AWS Lambda を利用しているシステムでは、システム内の別のエンドポイントが Amazon ECS や Amazon EKS で実装されていたり、コンテナとしてアプリケーションをデプロイしていることもよくあります。そのため Lambda は Zip デプロイ、コンテナ系サービスは Docker イメージを利用したデプロイと、CI/CD の体験が異なり、開発者は二種類のデプロイ方法を学習する必要がありました。

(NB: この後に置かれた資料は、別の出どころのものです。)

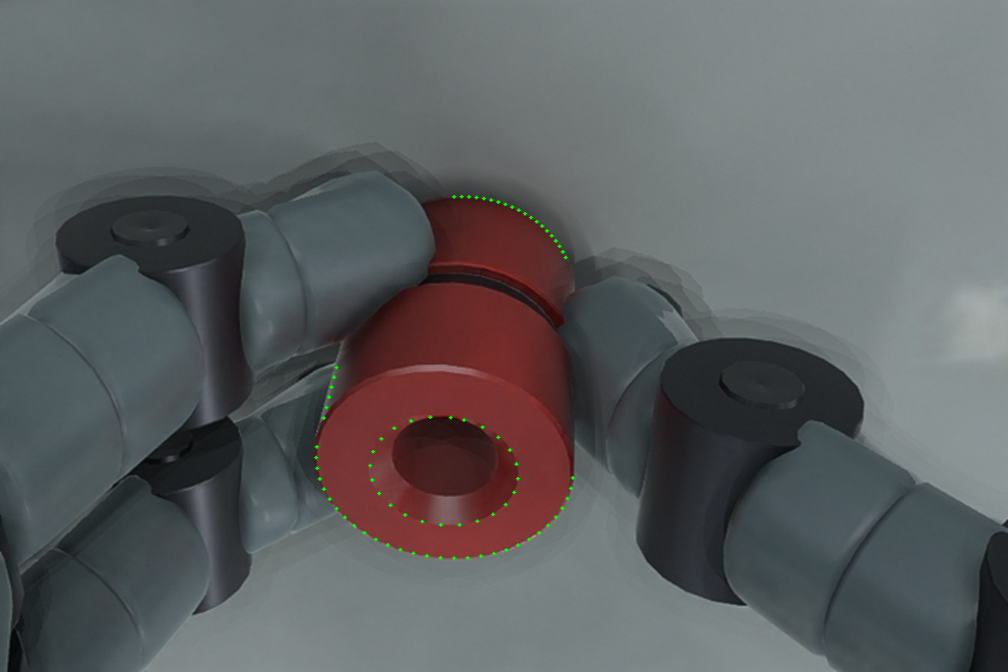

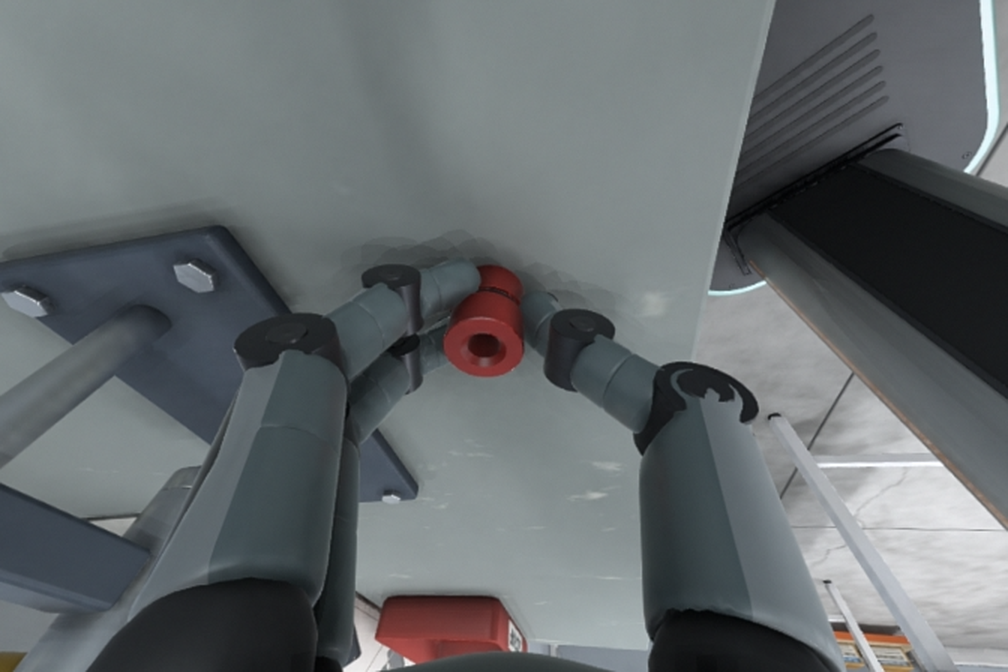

またコンテナベースでの開発に慣れている人や組織は、ローカルのテスト方式もコンテナベースで行っていたり、依存関係もイメージ内に梱包することが一般的だと思います。さらに、ビルド環境でビルドしたイメージをテスト環境、ステージング環境、本番環境とイミュータブルイメージとして持っていきたいという思いもあるでしょう。
そこで、そういったお客様の要望に応えるように取り入れられた機能が AWS Lambda のコンテナイメージサポートです。
ZIP 形式との違い
Zip 形式とコンテナ形式の AWS Lambda サービスのクオータの違いですが、アーティファクトサイズ上限が Zip 形式の 250 MB に比べて、コンテナ形式の場合は、10 GB のイメージもデプロイすることが可能になっています。このため大きな機械学習ライブラリのような場合でも、10 GB を超えない範囲であれば EFS などの利用なしに Lambda 関数から依存関係を参照することができるようになりました。
Zip | コンテナ | |
ストレージ場所 | S3 | ECR |
ストレージサイズ上限 (リージョン単位) | 75GB (上限緩和可能) | ECR のクォータに準拠 |
アーティファクトサイズ上限 | 250 MB (展開後) | 10 GB |
Layer 対応 | あり | なし |
コード署名 | あり | なし |
※この表は 2021/03/02 時点でのクォータになります。(最新の情報は AWS 公式ドキュメントを参照ください。)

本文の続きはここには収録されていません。